Last night, the Archbishop of Nigeria, Peter Akinola, said the Gafcon movement would liberate people from religious bondage and would offer a spiritual haven for those who could not live under a 'revisionist leadership'. It sounds appealing to the millions of Anglicans disillusioned with western churches. But a press conference revealed acute differences of opinion between the bishops, especially, and most worryingly, on the subject of raping and torturing homosexuals.

A question from Iain Baxter, a media representative from the Lesbian and Gay Christian Movement, aroused expressions of disbelief and outright denial from the primates. The name of his organisation raised a discomfiting titter. Homosexuality is illegal in Nigeria, Uganda and Kenya and is punishable by a fine, imprisonment or death.
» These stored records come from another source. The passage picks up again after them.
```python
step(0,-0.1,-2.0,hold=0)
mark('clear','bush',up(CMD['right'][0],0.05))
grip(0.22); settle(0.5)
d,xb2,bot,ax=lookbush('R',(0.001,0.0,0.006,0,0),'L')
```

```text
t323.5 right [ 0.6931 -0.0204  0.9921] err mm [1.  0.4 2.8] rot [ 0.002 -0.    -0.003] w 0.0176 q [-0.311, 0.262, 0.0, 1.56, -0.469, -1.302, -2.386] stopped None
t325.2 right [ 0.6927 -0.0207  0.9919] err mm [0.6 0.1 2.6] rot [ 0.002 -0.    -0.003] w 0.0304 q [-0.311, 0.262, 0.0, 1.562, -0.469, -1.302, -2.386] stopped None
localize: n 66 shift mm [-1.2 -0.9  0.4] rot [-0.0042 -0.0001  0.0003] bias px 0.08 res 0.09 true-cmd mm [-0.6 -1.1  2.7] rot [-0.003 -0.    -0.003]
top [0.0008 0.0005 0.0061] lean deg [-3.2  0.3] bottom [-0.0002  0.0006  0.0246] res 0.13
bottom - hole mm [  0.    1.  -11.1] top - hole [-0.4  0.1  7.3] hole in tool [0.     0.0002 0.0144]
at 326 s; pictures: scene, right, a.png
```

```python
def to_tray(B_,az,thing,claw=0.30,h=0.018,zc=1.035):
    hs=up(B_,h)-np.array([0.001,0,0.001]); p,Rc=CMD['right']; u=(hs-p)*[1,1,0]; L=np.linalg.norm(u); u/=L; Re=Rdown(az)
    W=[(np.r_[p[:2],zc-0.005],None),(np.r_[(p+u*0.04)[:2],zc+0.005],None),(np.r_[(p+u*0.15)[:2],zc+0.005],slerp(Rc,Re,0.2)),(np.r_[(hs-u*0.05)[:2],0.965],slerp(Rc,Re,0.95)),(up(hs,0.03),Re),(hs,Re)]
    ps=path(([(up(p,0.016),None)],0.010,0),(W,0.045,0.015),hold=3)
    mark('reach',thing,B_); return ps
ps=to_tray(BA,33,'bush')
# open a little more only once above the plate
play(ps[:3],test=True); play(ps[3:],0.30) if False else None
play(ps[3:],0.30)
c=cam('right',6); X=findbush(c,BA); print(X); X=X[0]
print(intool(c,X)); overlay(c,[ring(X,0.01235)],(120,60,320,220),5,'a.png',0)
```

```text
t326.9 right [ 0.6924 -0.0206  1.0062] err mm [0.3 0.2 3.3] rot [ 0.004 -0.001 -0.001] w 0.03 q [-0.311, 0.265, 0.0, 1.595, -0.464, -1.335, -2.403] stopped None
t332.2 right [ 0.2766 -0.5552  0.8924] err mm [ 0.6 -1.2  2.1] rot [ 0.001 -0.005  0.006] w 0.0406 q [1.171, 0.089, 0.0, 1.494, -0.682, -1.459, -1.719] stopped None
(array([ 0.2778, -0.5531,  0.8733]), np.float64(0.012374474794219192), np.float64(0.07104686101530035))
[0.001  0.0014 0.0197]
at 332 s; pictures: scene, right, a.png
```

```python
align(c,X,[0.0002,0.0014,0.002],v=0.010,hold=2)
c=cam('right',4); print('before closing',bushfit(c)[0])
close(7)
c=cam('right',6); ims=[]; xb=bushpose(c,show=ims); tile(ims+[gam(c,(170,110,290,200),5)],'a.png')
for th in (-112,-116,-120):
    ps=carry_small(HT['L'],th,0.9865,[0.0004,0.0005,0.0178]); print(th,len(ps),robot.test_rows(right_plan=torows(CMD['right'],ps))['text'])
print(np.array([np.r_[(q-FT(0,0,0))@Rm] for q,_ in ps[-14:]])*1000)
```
Archbishops from these countries were on the panel. They said they could not influence government policy on lesbian, gay, bisexual and transgender (LGBT) legislation, nor could they condone homosexual behaviour because their churches would be shut down. They added one could not break the taboos of African society without suffering the consequences.

Presumably, these cultural constraints justify the punishment meted out to Prossy Kakooza, Baxter's example of someone tortured because of her sexual orientation. She was arrested, marched naked for two miles to a police station, raped and beaten.

Akinola did not condemn these acts. Neither did the other African archbishops. Orombi said he had never heard of people being tortured because of their homosexuality, that when he learned about incidents – from the western media – he was at a loss to understand why he had not heard of them. He refused to accept that persecuting and torturing gay people was done openly in Uganda.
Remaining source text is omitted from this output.